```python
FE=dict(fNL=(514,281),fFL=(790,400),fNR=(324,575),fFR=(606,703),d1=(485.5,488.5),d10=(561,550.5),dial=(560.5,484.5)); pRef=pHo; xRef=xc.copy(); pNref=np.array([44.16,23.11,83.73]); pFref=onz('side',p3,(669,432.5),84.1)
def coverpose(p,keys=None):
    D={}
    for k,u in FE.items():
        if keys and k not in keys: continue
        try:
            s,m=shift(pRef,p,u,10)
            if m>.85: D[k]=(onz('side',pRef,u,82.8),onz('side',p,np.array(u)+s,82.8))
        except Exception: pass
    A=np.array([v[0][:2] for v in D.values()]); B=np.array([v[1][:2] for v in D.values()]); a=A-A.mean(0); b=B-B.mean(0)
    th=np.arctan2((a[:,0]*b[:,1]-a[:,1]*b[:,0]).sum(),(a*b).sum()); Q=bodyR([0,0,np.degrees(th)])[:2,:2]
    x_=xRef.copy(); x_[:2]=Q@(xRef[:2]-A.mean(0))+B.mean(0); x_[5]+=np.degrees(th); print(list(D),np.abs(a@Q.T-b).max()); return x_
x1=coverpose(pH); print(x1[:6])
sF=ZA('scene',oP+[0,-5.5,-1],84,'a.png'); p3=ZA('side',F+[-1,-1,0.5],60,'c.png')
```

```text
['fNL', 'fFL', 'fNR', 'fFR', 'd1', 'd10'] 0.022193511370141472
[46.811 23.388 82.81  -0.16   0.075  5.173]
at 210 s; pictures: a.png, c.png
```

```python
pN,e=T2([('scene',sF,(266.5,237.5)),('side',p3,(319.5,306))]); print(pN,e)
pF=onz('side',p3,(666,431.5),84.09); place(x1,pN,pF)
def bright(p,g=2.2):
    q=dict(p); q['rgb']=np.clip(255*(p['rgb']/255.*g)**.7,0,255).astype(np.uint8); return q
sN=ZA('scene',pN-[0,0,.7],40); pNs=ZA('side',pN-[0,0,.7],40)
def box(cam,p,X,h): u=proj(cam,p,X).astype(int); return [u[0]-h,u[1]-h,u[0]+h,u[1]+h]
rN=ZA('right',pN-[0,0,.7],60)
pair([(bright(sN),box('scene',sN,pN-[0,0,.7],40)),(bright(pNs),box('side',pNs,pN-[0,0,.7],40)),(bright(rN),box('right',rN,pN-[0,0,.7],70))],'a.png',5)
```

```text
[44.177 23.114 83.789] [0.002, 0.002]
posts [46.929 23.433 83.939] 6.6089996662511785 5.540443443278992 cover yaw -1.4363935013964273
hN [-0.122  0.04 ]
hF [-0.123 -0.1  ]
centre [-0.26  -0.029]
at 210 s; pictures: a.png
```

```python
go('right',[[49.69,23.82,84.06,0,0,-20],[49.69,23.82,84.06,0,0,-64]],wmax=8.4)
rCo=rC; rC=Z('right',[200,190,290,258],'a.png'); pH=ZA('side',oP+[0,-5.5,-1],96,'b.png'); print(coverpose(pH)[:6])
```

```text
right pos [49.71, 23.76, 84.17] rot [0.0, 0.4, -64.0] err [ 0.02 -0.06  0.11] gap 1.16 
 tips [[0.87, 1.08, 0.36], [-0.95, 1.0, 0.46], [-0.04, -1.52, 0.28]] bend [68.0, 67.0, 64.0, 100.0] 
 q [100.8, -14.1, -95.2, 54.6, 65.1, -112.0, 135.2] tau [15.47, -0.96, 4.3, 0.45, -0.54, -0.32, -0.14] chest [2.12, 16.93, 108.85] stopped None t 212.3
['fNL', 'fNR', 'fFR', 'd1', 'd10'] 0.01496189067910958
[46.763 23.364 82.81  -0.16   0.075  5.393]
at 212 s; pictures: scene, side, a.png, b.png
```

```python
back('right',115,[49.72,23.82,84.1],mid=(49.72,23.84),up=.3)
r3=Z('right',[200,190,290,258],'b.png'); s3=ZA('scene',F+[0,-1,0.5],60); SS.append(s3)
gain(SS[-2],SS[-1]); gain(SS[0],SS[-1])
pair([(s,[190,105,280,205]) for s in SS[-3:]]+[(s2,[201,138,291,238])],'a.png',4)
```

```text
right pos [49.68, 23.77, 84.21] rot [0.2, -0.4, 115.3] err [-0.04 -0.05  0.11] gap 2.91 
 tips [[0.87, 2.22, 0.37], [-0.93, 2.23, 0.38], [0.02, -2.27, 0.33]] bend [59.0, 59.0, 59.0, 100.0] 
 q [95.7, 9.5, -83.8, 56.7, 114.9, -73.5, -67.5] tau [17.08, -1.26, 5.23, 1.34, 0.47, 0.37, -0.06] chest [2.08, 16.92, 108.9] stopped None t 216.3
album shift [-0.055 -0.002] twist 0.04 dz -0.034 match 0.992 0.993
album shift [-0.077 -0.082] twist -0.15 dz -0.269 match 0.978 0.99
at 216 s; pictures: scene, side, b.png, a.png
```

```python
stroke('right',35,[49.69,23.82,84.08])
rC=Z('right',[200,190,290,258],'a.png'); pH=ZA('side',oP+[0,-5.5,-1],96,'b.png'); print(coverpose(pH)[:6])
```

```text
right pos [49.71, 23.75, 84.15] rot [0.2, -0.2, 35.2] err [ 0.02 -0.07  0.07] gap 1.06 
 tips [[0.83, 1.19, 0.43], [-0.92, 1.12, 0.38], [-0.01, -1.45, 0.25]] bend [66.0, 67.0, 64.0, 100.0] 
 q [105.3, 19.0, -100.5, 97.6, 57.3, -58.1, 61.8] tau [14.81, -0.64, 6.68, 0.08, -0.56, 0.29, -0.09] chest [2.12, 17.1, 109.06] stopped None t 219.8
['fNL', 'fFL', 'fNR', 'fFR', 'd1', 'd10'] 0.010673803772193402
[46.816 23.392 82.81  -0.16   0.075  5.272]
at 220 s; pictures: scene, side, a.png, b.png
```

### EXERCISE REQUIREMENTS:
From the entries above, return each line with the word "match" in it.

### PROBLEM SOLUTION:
album shift [-0.055 -0.002] twist 0.04 dz -0.034 match 0.992 0.993
album shift [-0.077 -0.082] twist -0.15 dz -0.269 match 0.978 0.99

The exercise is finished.